The entertainment industry—film, stage, radio, music, and their associated branches—was the largest single employer of Central Hollywood’s lodgers in the sample data (see Table 3). Another large group made their living in restaurants, bars, clubs, and hotels. Altogether about half of those lodgers stating an occupation were part of the world of entertainment and “hospitality,” while most of the rest claimed a variety of white- and blue-collar jobs. Outside the film industry itself, relatively few followed industrial pursuits although some were already working in the aircraft factories which were becoming a major employer in Los Angeles as the Roosevelt administration boosted military spending. 60 A closer look at seven larger rooming houses offers a clearer picture of the eclectic mix of working-class men and women, mostly single, and mostly in their twenties and thirties, who lived there. (All of the following are male unless otherwise noted or are apparent from the occupational designation.) There were seven waitresses, two waiters, three bartenders, one dishwasher, three busboys, three cooks (one female), one laborer in a restaurant, one counter girl, and one floor girl. The motion picture industry accounted for four actors, one writer, one property man, one truck driver, and one nurseryman. There were four musicians: two in a dance orchestra, one symphonic, and one simply a musician.
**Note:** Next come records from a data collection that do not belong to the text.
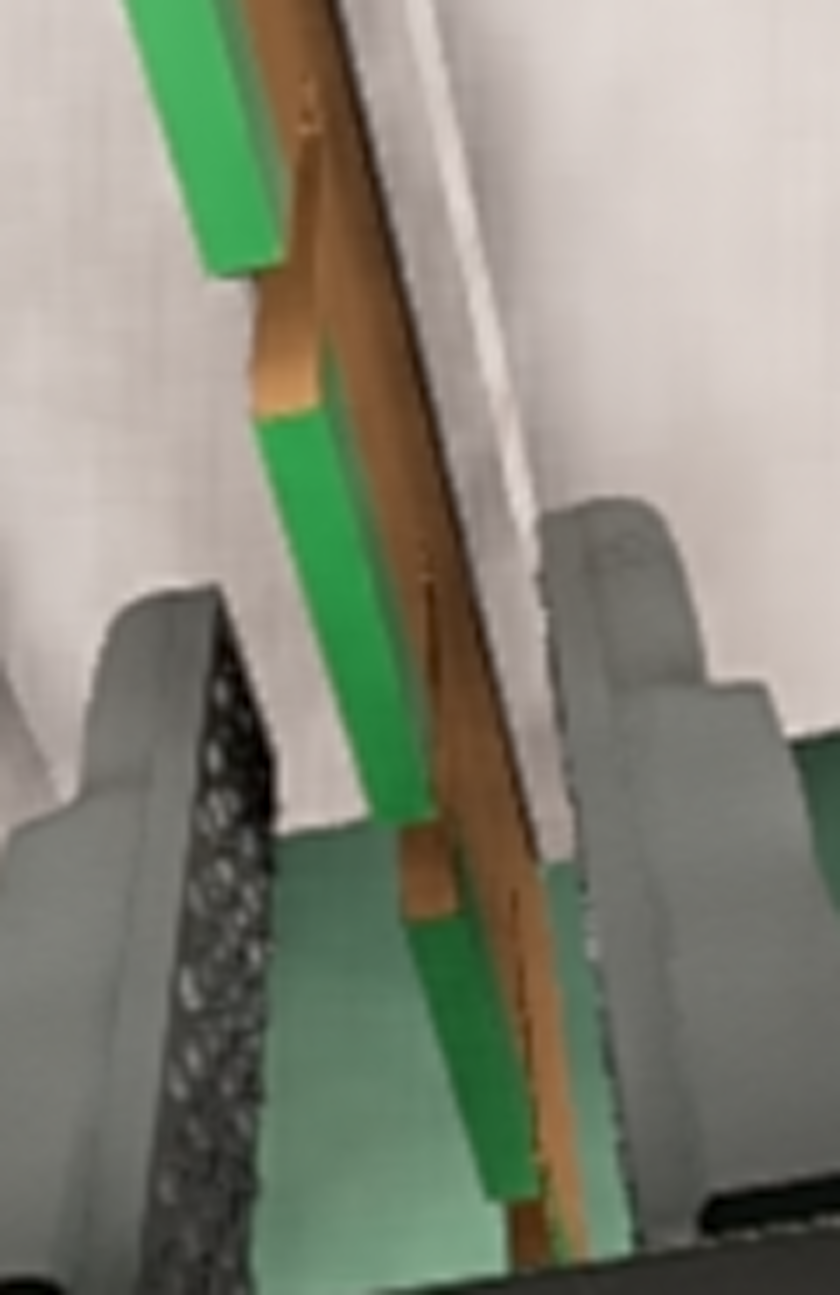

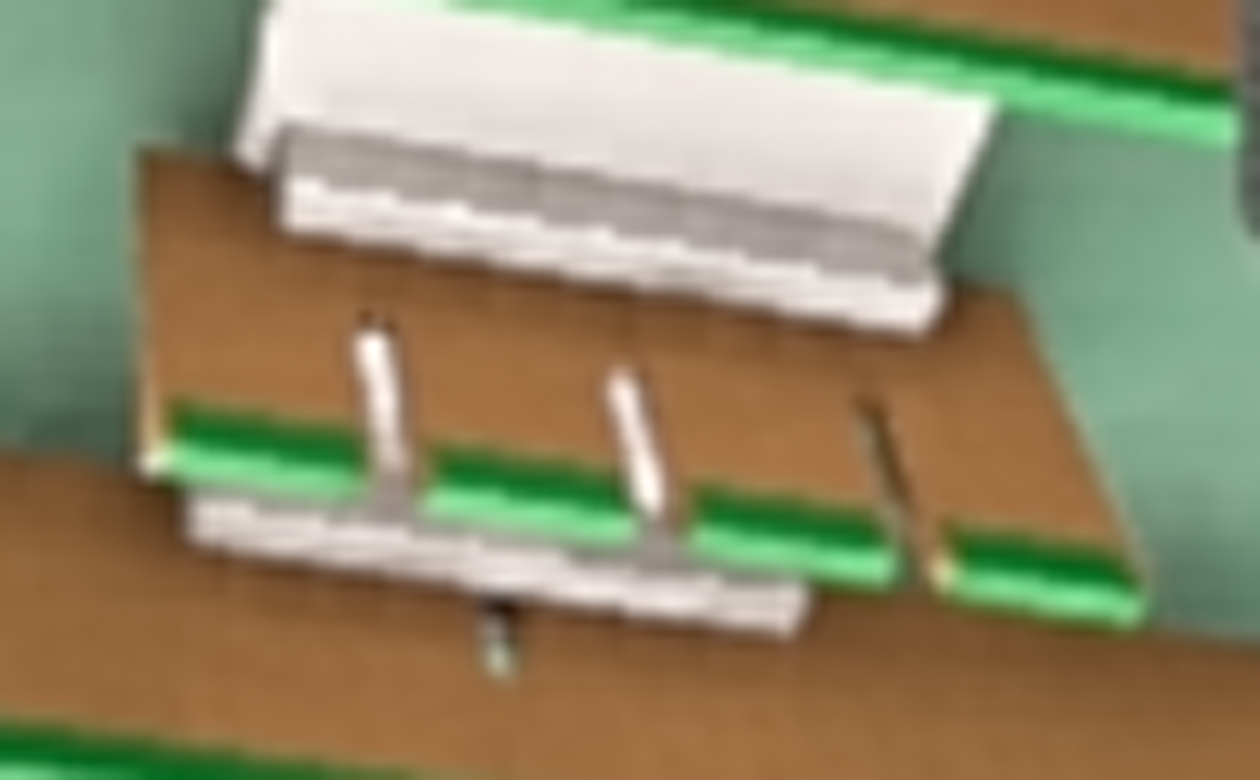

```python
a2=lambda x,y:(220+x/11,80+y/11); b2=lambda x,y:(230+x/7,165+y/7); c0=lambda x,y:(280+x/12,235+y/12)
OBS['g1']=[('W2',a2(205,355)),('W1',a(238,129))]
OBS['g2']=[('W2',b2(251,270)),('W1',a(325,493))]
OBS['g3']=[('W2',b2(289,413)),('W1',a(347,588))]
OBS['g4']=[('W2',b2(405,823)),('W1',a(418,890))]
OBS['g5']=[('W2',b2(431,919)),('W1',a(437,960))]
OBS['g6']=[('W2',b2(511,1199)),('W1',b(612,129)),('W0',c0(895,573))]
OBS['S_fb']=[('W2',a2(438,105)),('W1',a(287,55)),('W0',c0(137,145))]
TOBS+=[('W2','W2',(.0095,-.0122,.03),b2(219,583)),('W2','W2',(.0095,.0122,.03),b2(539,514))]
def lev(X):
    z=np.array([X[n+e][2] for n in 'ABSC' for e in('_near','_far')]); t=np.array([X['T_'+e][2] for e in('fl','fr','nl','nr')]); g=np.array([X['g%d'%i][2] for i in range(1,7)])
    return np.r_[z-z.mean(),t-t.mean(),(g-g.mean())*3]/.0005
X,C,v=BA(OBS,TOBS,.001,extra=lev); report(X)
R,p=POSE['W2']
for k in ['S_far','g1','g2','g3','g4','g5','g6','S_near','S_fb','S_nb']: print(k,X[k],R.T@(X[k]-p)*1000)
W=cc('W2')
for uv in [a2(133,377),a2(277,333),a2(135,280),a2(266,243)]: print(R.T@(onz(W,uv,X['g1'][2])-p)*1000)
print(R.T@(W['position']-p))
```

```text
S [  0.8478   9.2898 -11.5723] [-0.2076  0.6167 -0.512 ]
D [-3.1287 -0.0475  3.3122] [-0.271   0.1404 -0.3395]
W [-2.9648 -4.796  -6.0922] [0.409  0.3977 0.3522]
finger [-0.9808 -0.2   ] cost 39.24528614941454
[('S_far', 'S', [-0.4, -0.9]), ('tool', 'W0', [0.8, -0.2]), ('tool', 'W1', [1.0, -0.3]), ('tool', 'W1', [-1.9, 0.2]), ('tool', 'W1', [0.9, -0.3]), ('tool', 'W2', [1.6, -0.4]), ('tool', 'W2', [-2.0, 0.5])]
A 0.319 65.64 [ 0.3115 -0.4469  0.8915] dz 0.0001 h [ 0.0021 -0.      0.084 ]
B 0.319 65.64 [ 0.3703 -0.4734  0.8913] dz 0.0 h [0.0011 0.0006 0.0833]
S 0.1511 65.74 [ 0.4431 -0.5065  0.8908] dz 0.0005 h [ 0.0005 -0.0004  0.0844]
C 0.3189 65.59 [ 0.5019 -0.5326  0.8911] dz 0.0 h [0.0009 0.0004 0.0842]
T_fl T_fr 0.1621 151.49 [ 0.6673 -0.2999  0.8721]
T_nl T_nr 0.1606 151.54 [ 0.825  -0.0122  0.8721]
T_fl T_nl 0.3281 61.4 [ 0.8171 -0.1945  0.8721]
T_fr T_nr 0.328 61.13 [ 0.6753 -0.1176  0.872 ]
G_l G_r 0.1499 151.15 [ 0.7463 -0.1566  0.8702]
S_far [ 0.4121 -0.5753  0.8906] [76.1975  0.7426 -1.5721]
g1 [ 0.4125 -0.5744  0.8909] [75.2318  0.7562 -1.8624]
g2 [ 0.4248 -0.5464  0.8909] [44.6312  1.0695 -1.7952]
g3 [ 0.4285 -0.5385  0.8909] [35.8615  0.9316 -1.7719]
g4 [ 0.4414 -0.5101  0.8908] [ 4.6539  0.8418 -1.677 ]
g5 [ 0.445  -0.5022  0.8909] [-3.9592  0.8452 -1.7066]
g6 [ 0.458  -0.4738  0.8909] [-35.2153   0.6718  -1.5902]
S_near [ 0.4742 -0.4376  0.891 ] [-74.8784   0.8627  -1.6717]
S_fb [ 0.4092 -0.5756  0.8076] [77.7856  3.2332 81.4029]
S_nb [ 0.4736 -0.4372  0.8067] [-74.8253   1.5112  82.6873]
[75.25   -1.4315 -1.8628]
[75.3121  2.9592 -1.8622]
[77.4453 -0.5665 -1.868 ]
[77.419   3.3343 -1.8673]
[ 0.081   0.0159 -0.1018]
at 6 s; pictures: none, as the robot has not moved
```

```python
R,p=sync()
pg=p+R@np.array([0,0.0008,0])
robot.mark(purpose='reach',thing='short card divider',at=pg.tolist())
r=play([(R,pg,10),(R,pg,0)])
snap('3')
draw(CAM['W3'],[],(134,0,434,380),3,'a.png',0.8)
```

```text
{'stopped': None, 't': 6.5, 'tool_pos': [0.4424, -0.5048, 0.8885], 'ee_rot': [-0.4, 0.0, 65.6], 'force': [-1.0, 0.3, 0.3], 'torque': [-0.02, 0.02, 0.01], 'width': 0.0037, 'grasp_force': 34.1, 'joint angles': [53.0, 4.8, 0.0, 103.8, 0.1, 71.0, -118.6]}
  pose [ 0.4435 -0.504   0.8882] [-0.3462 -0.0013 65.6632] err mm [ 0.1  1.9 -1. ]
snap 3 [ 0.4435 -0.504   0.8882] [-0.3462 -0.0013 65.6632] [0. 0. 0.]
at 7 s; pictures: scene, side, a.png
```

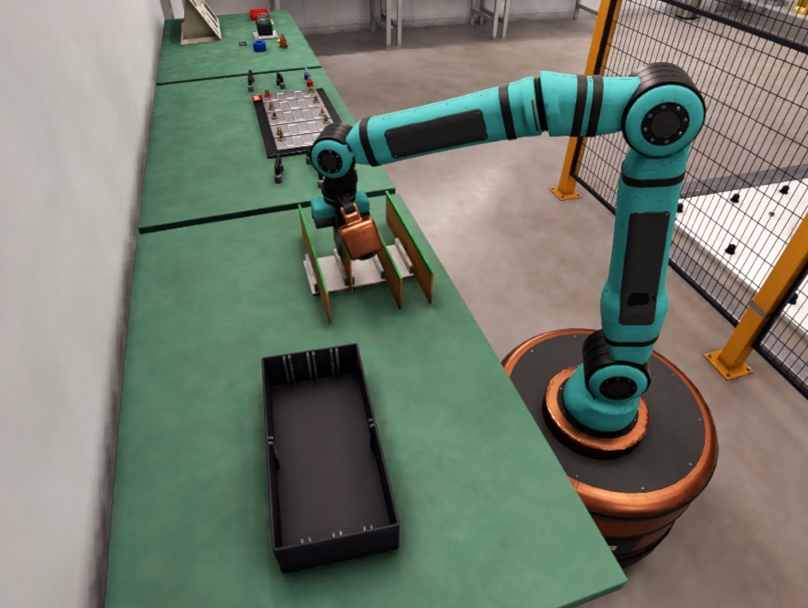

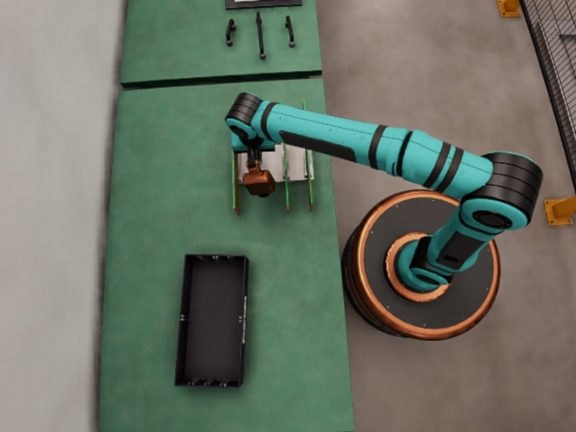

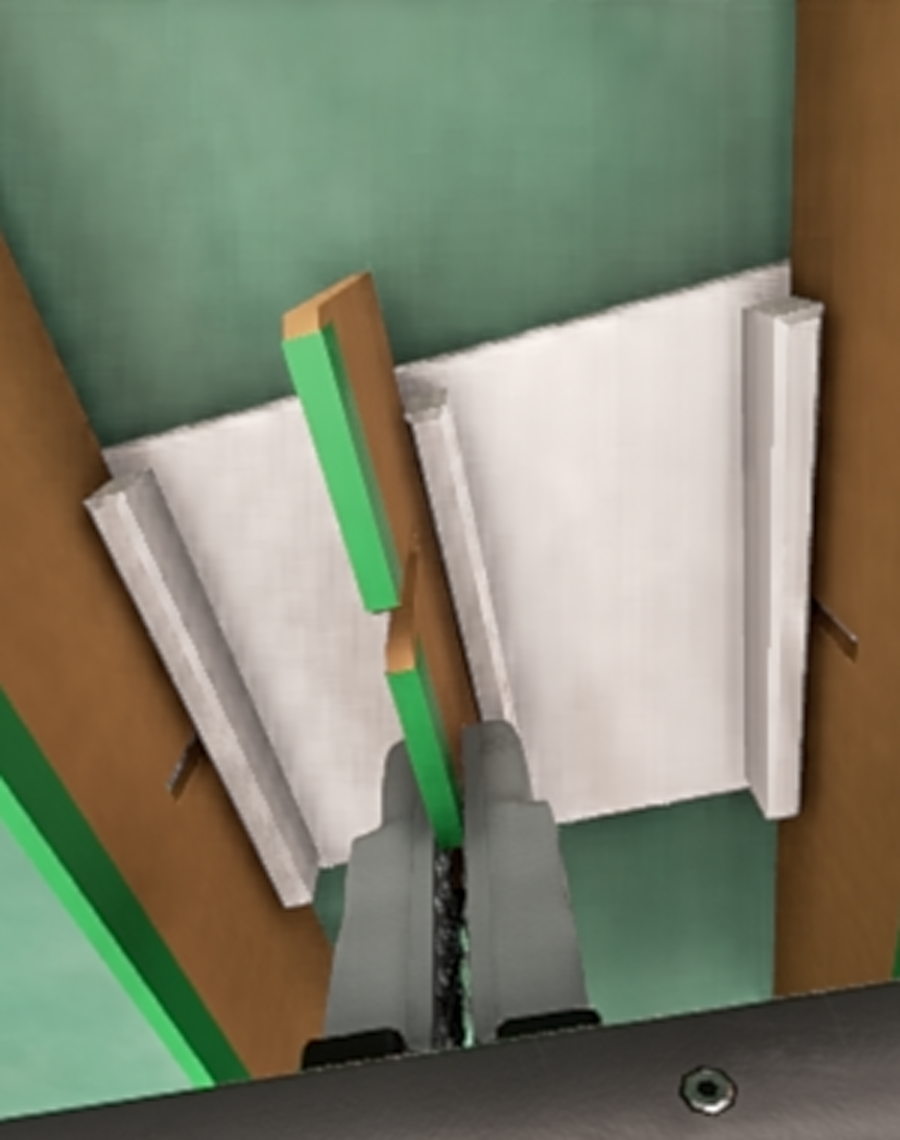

The remaining occupations comprised four salesmen, one saleslady, two hotel workers, three clerks (one in a drugstore and a husband and wife team in the “political” field), two stenographers (female), a theater usher and a doorman, one routeman in linen supply, one laborer in ice cream manufacturing, one laborer (field not given), one gardener, two housekeepers (female), one school custodian, one painter in home construction, one metal punch operator, one garage night man, two pinsetters in a bowling alley, one magazine illustrator, one public school teacher (female), and one “new worker.” Twenty-three of these sixty-seven lodgers were currently unemployed and looking for work. Five of the lodgers gave no occupation details. 61
Occupational Distribution by Gender, Sample Lodging Data, 1940.
Source: Sample Lodging Data.
Note: Actor includes screen, stage, and radio; creative includes writers, artists, designers, and so on, working outside the entertainment industry; professional and managerial includes those not in the second and third categories. Pct. = percentage.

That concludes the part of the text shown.